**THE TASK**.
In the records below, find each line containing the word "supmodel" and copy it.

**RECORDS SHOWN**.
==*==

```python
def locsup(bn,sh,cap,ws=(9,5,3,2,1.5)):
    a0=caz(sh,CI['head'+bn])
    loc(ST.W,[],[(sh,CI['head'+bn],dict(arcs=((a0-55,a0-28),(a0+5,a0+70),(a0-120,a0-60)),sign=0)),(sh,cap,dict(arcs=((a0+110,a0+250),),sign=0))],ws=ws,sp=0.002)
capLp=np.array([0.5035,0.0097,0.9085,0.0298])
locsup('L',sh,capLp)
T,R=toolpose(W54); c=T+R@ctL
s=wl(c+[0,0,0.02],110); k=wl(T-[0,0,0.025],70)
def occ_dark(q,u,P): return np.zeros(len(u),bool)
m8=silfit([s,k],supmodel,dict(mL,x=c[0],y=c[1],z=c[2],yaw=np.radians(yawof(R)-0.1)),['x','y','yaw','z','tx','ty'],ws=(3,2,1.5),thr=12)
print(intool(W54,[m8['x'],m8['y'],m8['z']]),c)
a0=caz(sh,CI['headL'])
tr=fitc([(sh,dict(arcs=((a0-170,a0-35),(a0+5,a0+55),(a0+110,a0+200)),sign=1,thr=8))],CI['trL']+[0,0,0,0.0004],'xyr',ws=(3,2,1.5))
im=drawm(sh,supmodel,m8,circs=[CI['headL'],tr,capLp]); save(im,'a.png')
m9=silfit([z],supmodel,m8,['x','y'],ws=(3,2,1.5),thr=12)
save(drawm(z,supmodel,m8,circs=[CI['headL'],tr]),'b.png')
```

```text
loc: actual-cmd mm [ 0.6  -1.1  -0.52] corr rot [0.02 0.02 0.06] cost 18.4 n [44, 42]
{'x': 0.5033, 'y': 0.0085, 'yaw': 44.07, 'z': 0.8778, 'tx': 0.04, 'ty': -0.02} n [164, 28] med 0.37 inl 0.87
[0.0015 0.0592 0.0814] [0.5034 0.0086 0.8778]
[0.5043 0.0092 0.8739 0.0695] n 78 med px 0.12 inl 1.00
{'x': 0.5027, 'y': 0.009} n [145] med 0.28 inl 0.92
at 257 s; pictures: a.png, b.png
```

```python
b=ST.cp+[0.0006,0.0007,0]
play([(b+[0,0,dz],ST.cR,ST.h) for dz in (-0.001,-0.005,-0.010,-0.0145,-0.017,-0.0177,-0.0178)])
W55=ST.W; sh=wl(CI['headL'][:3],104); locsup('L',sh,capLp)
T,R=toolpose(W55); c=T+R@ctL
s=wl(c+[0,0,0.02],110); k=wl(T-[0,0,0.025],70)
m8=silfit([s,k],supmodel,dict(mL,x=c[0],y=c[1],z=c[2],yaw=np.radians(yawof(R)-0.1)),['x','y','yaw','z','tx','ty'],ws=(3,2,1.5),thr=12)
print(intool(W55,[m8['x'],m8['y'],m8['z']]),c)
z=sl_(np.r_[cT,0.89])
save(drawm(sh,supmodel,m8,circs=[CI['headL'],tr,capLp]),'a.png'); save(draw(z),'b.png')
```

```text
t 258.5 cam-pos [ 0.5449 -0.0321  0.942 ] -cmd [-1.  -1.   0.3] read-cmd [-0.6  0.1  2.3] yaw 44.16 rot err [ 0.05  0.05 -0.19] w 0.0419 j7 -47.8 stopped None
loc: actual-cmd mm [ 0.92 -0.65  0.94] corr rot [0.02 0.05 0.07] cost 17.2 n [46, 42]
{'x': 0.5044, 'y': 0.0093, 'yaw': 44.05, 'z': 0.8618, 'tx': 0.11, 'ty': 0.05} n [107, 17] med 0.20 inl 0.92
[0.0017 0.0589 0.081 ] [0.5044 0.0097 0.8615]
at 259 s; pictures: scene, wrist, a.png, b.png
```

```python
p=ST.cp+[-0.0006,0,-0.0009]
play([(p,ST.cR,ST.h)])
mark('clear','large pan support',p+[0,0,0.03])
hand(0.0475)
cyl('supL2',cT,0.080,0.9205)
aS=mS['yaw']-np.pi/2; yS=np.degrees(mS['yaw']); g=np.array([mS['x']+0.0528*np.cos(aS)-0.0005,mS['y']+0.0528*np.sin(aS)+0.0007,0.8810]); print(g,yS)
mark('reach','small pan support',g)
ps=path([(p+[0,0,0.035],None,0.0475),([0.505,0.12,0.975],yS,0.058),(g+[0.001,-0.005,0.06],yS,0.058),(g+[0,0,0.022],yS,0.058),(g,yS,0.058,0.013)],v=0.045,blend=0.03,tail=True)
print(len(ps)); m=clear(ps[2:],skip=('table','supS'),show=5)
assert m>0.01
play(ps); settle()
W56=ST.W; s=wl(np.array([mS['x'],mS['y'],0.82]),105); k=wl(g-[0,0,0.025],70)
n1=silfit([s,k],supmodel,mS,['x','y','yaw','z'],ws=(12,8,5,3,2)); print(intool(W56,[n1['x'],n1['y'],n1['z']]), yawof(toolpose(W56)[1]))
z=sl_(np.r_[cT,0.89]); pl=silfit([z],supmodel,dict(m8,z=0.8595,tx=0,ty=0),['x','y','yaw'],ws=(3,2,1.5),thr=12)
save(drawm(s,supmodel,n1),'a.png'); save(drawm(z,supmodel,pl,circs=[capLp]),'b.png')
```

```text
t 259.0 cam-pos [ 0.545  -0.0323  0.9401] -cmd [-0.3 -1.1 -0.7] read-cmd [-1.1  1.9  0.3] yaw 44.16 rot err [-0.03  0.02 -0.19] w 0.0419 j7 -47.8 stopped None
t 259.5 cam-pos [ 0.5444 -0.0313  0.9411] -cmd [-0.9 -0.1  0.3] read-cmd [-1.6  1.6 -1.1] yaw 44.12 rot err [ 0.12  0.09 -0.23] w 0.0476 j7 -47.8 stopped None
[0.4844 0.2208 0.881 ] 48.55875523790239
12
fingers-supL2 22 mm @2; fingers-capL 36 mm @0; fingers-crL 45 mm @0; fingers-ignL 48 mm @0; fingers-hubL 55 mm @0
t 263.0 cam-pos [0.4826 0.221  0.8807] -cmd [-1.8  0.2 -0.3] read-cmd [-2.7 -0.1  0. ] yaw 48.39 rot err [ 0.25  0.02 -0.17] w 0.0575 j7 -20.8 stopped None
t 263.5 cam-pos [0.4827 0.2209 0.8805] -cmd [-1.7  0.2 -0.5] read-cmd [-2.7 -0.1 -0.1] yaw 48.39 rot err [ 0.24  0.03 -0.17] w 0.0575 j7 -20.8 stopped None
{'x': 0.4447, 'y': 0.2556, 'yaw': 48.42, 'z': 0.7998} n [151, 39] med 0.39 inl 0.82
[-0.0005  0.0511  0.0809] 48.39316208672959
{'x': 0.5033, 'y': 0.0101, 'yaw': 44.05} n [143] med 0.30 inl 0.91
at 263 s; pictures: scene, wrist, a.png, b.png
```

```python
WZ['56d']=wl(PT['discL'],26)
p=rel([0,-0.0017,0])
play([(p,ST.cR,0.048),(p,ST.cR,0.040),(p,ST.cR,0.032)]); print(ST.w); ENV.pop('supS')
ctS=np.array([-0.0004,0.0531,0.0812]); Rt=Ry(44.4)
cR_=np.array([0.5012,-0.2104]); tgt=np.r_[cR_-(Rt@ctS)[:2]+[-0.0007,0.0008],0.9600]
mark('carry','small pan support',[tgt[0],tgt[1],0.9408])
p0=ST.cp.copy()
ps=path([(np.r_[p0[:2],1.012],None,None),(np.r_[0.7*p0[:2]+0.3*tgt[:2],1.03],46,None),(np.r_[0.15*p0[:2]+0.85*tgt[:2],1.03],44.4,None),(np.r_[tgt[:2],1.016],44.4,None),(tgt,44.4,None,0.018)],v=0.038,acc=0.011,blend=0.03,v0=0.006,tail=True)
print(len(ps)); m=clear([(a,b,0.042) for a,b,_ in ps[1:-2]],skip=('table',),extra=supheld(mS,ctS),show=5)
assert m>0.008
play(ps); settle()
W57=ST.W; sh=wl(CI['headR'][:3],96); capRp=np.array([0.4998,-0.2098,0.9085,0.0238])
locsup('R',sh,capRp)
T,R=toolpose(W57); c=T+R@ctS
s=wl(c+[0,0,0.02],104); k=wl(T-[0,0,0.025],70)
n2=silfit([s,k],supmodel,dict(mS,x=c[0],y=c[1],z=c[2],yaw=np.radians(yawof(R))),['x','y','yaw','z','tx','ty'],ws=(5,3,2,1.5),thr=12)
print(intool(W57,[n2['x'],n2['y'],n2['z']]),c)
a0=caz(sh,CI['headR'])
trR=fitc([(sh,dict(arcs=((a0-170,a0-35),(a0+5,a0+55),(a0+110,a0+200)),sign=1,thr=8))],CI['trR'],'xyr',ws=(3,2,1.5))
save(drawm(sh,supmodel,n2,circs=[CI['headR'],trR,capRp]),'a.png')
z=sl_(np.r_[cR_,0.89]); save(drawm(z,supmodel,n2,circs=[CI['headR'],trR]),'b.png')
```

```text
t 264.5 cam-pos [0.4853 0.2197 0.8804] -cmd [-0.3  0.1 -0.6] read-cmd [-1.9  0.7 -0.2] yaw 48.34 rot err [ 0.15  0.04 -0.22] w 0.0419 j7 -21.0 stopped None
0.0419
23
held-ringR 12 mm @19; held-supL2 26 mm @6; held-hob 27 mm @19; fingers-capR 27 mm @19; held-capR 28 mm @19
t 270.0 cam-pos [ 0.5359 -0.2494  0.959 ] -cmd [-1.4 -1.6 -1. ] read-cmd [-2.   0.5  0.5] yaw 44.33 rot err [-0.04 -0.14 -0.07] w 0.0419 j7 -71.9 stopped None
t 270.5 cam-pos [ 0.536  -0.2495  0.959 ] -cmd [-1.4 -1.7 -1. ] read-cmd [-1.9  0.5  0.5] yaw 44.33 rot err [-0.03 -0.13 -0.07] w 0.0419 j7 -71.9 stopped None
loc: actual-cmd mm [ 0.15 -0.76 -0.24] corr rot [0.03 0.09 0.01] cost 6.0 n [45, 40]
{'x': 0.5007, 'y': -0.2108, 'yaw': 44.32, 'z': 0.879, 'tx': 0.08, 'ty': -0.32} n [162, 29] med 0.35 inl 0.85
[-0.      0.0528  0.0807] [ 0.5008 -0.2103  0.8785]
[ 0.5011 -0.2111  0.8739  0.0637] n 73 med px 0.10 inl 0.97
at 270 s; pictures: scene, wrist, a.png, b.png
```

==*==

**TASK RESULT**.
m8=silfit([s,k],supmodel,dict(mL,x=c[0],y=c[1],z=c[2],yaw=np.radians(yawof(R)-0.1)),['x','y','yaw','z','tx','ty'],ws=(3,2,1.5),thr=12)
im=drawm(sh,supmodel,m8,circs=[CI['headL'],tr,capLp]); save(im,'a.png')
m9=silfit([z],supmodel,m8,['x','y'],ws=(3,2,1.5),thr=12)
save(drawm(z,supmodel,m8,circs=[CI['headL'],tr]),'b.png')
m8=silfit([s,k],supmodel,dict(mL,x=c[0],y=c[1],z=c[2],yaw=np.radians(yawof(R)-0.1)),['x','y','yaw','z','tx','ty'],ws=(3,2,1.5),thr=12)
save(drawm(sh,supmodel,m8,circs=[CI['headL'],tr,capLp]),'a.png'); save(draw(z),'b.png')
n1=silfit([s,k],supmodel,mS,['x','y','yaw','z'],ws=(12,8,5,3,2)); print(intool(W56,[n1['x'],n1['y'],n1['z']]), yawof(toolpose(W56)[1]))
z=sl_(np.r_[cT,0.89]); pl=silfit([z],supmodel,dict(m8,z=0.8595,tx=0,ty=0),['x','y','yaw'],ws=(3,2,1.5),thr=12)
save(drawm(s,supmodel,n1),'a.png'); save(drawm(z,supmodel,pl,circs=[capLp]),'b.png')
n2=silfit([s,k],supmodel,dict(mS,x=c[0],y=c[1],z=c[2],yaw=np.radians(yawof(R))),['x','y','yaw','z','tx','ty'],ws=(5,3,2,1.5),thr=12)
save(drawm(sh,supmodel,n2,circs=[CI['headR'],trR,capRp]),'a.png')
z=sl_(np.r_[cR_,0.89]); save(drawm(z,supmodel,n2,circs=[CI['headR'],trR]),'b.png')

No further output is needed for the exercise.